Boron clusters carry molecules into cells

Inorganic molecules use a novel mechanism to ferry cargo across membranes

by Bethany Halford
April 7, 2022 | A version of this story appeared in Volume 100, Issue 12

 

Until recently, scientists thought that transporting certain molecules across biological membranes required an amphiphilic carrier: a material that contains both greasy and charged regions, like the lipid nanoparticles that escort the messenger RNA (mRNA) COVID-19 vaccines into cells. Upending that thinking, researchers have demonstrated that anionic boron clusters such as B12Br122- can transport a wide range of molecules across biological membranes.

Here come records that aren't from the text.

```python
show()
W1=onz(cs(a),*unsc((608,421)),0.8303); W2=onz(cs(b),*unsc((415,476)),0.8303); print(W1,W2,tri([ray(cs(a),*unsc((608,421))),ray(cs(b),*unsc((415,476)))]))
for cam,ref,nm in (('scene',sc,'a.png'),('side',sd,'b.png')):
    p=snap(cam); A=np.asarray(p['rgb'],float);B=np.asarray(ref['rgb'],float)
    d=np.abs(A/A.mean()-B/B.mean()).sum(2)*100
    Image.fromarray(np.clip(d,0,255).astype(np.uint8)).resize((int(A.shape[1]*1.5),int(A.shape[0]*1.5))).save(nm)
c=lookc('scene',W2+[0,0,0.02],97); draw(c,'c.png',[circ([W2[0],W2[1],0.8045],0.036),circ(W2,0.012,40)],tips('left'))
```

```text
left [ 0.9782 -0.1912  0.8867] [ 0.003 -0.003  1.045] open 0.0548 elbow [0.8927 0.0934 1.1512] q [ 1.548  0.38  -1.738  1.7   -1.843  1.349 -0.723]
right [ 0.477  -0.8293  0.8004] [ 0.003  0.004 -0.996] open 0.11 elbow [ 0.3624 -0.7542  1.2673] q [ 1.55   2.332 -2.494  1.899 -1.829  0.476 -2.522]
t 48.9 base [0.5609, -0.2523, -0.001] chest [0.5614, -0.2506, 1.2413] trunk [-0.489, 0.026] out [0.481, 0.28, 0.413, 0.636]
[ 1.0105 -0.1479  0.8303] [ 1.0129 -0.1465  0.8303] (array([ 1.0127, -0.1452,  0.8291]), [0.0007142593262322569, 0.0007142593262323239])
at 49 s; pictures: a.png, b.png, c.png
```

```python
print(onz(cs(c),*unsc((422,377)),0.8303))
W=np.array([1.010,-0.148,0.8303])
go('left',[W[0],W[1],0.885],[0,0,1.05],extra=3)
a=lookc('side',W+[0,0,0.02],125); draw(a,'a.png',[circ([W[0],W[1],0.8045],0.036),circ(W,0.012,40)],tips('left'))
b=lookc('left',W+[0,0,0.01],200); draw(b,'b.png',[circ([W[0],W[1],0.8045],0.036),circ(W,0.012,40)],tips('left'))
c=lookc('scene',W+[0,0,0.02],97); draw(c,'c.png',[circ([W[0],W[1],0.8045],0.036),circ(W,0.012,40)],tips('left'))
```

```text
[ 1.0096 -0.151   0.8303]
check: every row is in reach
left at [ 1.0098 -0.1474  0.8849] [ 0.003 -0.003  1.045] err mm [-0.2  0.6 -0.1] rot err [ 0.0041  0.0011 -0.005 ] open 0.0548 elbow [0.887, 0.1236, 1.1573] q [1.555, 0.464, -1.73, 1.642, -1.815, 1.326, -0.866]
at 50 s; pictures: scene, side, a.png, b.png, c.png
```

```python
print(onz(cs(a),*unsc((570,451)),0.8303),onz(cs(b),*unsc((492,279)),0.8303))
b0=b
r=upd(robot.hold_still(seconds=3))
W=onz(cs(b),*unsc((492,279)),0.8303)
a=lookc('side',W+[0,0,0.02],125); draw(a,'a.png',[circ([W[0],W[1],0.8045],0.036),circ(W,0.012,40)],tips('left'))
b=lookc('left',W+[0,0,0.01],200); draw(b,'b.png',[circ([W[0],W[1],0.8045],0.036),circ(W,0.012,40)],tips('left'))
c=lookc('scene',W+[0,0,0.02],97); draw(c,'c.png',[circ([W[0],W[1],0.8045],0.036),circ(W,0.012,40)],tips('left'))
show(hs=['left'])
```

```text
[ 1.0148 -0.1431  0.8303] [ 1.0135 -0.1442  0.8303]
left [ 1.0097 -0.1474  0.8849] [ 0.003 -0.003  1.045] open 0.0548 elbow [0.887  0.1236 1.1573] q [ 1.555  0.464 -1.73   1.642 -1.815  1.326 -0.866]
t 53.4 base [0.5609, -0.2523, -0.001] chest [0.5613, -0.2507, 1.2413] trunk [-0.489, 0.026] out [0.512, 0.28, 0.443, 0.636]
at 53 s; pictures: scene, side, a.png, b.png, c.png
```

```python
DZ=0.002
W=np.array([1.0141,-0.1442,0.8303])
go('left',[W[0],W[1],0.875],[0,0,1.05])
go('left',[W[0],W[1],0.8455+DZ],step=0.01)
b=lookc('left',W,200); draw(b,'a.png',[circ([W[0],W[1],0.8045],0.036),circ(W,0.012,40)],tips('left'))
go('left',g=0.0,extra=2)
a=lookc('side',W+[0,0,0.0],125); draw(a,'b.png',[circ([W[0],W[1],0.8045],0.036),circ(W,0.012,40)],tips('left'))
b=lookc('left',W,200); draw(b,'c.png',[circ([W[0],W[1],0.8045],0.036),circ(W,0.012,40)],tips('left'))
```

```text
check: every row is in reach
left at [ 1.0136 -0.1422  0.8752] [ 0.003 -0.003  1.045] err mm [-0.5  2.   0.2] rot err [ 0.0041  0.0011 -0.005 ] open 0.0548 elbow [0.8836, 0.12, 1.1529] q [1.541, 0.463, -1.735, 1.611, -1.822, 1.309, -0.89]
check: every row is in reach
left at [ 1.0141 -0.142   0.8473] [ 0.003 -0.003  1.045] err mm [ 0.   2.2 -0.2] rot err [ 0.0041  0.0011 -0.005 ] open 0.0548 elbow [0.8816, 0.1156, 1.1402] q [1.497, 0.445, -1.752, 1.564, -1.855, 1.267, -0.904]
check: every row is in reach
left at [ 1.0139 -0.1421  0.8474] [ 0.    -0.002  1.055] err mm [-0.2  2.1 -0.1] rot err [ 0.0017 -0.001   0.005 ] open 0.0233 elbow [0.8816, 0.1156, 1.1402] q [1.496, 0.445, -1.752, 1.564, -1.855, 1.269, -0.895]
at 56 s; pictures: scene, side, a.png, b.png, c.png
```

Scheme showing how a boron cluster can transport a peptide across a biologicial membrane.
Credit: Nature
A boron cluster (brown) ferries a peptide (blue and white) across a cell membrane using a superchaotropic mechanism.

Observing these boron clusters, which are anionic and inorganic, carry molecular cargo across cell membranes was surprising, says University of Santiago de Compostela’s Javier Montenegro, who led the research with Jacobs University Bremen’s Werner M. Nau. But, Montenegro says, “the most striking thing here is that they are transporting cargo by a completely different mechanism” than the one amphiphiles use.

Instead of mimicking the chemical features of biological barriers, as amphiphiles do, the boron clusters are superchaotropic, which means they create chaos in water’s hydrogen bonding network. The boron clusters break up the layer of water that surrounds charged molecules and that prevents them from entering cells. The clusters then escort those molecules across the membrane and release them, because the superchaotropic interaction is reversible (shown). The researchers used B12Br122- to deliver small bioactive molecules into cells (Nature 2022, DOI: 10.1038/s41586-022-04413-w).

Alexander M. Spokoyny, a University of California, Los Angeles, chemist who studies clusters, calls the work a fundamentally new route for delivering cargo into cells. “This is a very exciting and powerful strategy that will likely be adopted by many in the field,” he says in an email.